The problem was that the original developer of Hemlock had decided to use Double objects as instance variables as opposed to using the elemental double. This is not because he wanted to use the ability to assign null to these values - no, it's just because he was being lazy, that's the best I can figure.

If you use Double objects and then mix in arithmetic operations, you're counting on Java's autoboxing to do all the real work for you. Whereas, if you used double you might have to think about illegal values, but in this case, that wouldn't be a problem.

What I had done to the code to simplify it was to replace the use of dozens of ivars with a map. Specifically, a ConcurrentHashMap<String, Double> where I would make the setters and getters use specific keys so that the API to the class appears as if the ivars as distinct, but they're all really being looked up in the map.

This was done because the data needed to be outputted in a JSP as an XML data stream.

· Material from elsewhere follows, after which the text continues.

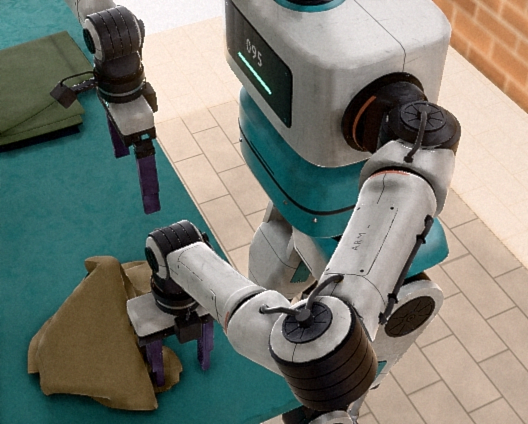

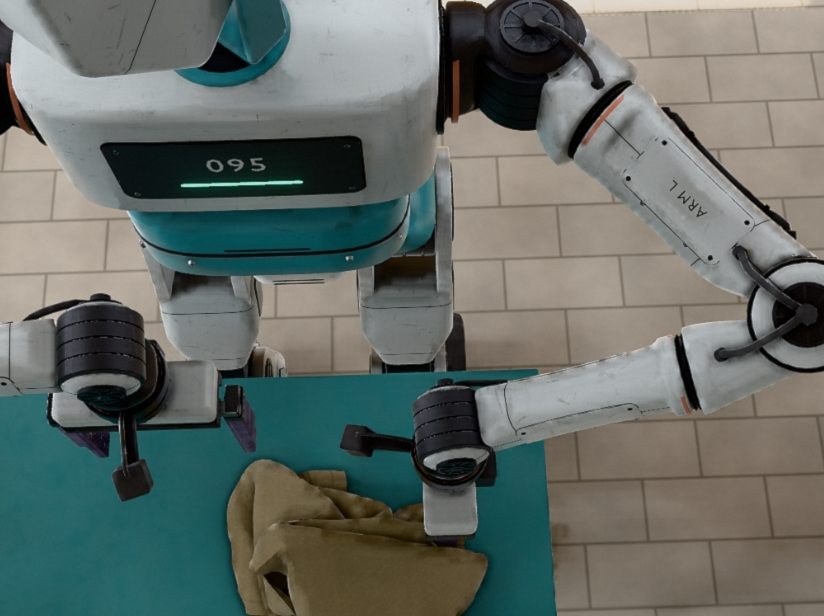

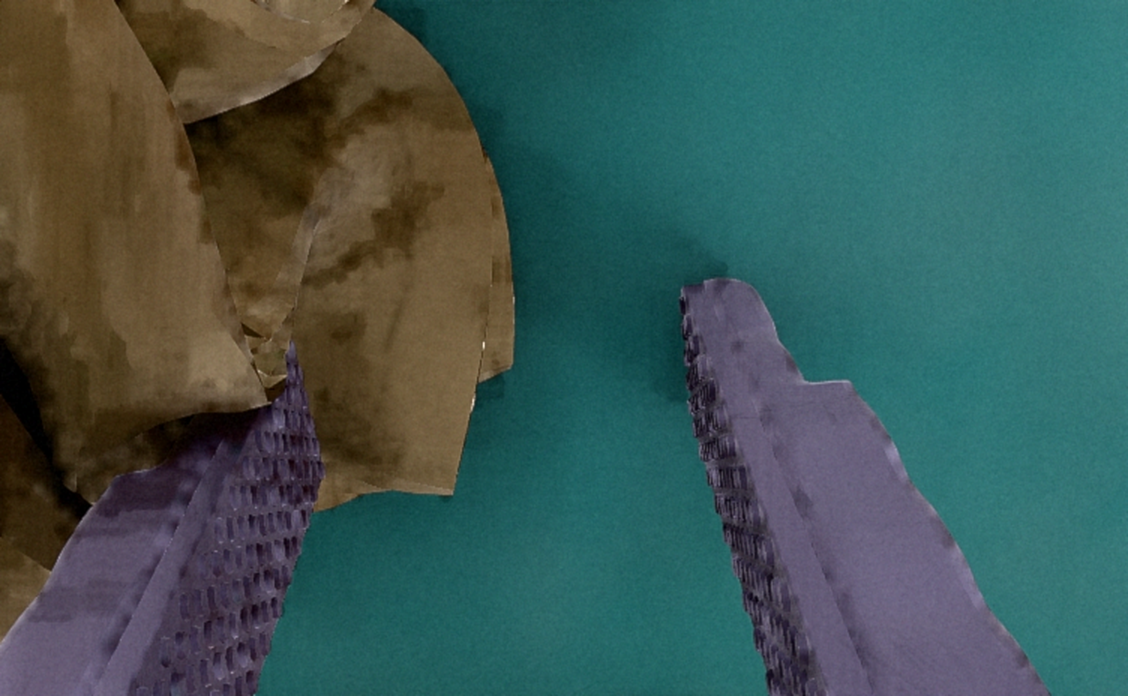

With the Map, I was able to make a very simple loop and the dozens of getters and output statements were reduced to a few in a loop. Massive simplification that was really a long time overdue. Everything was working fine until I ran into the following code:

  Double  newValue = (obj == null ? 0.0 : obj.getMyValue());

where:

  public Double getMyValue() {
    return (_values == null ? null : _values.get("myValue"));
  }

where the _values is the ConcurrentHashMap<String, Double> that stored all the values.

Because of the nature of the ConcurrentHashMap<String, Double> neither the key nor the value could be null. Still, I was setting the value to a Double so that shouldn't be an issue. Or should it?

When I added setting a new Double(0.0) for all values in the _values Map, the error went away. What's the lesson here? I believe it's that the conditional having the 0.0 first sets the expected datatype for the second part of the conditional, and when it's null, a NullPointerException is thrown, but since it's in the return call, the exception is actually reported on the line where the method returns.

What have I learned? That with autoboxing, you have to be very, very careful about the nulls floating around your code. But more importantly, their use should really be limited because the overhead of the conversions is hidden in the code, and problems such as these don't show up as easily.

Then again, I've never had problems with these guys, but then again, I harly ever use them. I'm far more interested in the explicit conversions than implicit conversions done by the compiler or runtime.